Sekali lagi, upaya pemerintah China untuk melindungi citranya terbukti mahal, karena mereka merusak upaya penahanan awal. Pihak berwenang sejak itu mengganti persneling, dan strategi mereka sekarang tampaknya menunjukkan betapa seriusnya pemerintah menangani penyakit ini dengan memberlakukan tindakan drastis: larangan bepergian secara menyeluruh ke Wuhan dan kota-kota tetangga di provinsi Hubei, yang bersama-sama memiliki populasi 35 juta .
Pada titik ini, tidak jelas apakah dan sejauh mana langkah-langkah ini diperlukan atau efektif.
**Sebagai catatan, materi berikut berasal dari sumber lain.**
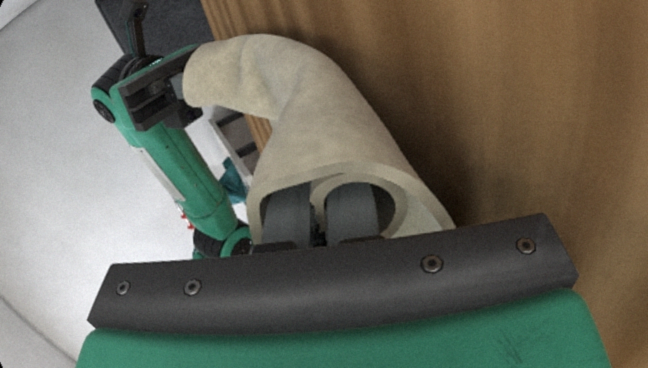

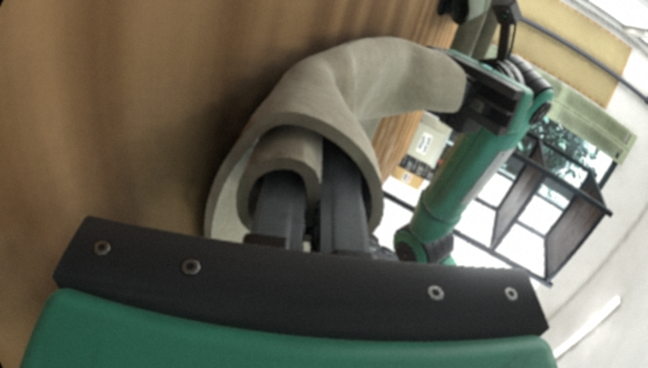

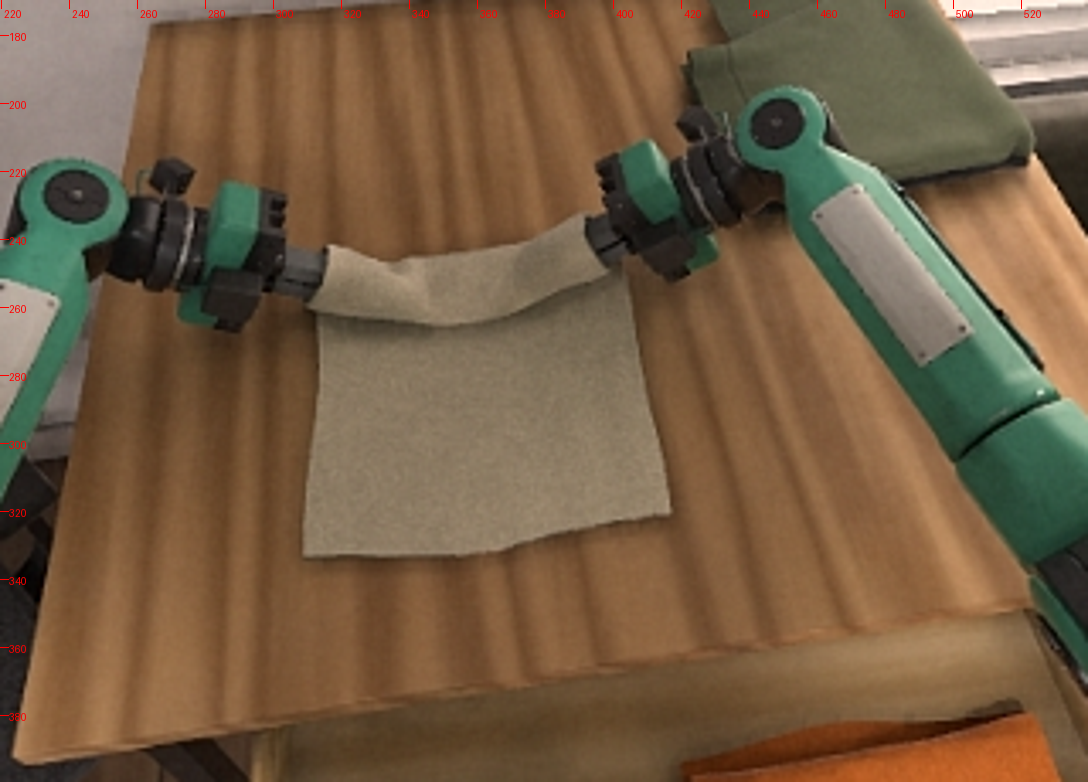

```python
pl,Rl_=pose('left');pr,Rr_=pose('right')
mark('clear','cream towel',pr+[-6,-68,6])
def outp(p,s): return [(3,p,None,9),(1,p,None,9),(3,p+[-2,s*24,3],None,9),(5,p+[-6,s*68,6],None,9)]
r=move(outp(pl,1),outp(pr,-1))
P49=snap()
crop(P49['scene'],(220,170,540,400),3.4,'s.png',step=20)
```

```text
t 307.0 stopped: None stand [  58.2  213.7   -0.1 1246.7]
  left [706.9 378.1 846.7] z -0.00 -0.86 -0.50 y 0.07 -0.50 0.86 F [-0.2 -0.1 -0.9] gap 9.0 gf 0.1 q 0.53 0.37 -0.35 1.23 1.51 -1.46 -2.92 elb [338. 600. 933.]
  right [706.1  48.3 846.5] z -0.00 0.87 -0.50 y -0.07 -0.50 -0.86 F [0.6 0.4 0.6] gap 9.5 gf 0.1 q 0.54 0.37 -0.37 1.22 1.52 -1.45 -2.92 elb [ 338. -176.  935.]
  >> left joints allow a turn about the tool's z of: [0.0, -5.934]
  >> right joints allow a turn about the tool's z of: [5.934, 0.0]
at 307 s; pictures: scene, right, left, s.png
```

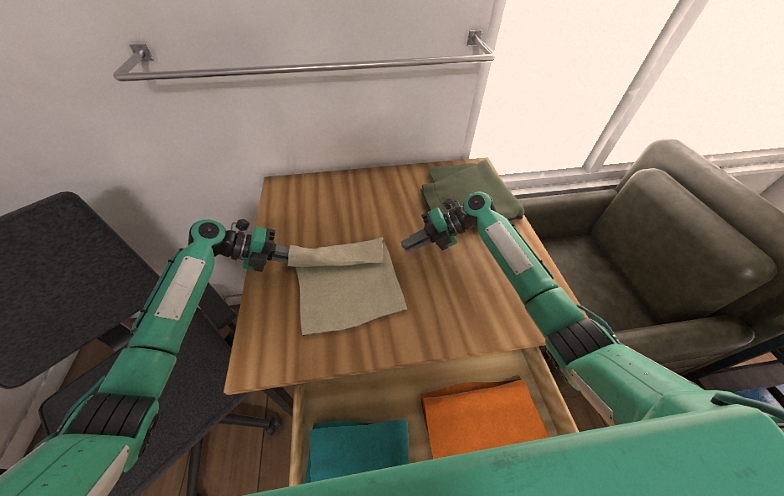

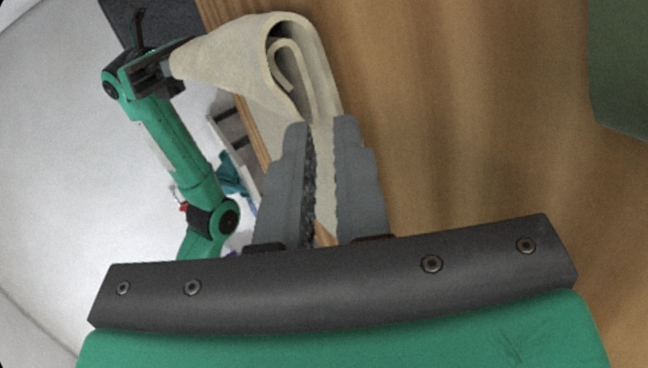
Yang jelas adalah bahwa kesalahan penanganan awal koronavirus Tiongkok berarti bahwa ribuan orang akan terinfeksi, ratusan mungkin mati, dan ekonomi, yang sudah dilemahkan oleh hutang dan perang dagang, akan mendapat pukulan lain.
Tetapi mungkin bagian paling tragis dari kisah ini adalah bahwa hanya ada sedikit alasan untuk berharap bahwa waktu berikutnya akan berbeda.